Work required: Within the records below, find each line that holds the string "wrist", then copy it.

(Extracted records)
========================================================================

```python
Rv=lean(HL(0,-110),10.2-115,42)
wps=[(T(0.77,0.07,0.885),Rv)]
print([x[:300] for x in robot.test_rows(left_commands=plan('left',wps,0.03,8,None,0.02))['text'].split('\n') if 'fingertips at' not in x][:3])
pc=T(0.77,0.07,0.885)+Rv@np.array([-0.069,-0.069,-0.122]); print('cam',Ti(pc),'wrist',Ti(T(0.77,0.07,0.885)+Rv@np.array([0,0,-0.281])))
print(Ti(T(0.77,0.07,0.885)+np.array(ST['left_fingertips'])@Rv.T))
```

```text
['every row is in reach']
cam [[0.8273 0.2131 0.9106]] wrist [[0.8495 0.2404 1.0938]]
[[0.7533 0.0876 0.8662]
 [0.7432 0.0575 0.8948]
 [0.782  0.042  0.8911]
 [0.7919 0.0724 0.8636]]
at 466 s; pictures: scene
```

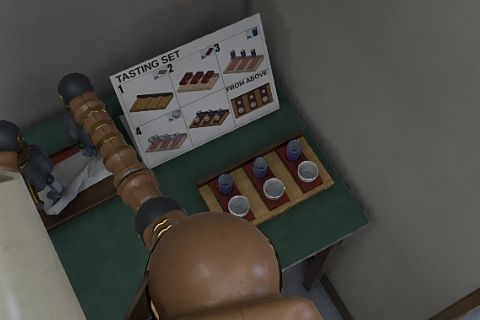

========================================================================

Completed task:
pc=T(0.77,0.07,0.885)+Rv@np.array([-0.069,-0.069,-0.122]); print('cam',Ti(pc),'wrist',Ti(T(0.77,0.07,0.885)+Rv@np.array([0,0,-0.281])))
cam [[0.8273 0.2131 0.9106]] wrist [[0.8495 0.2404 1.0938]]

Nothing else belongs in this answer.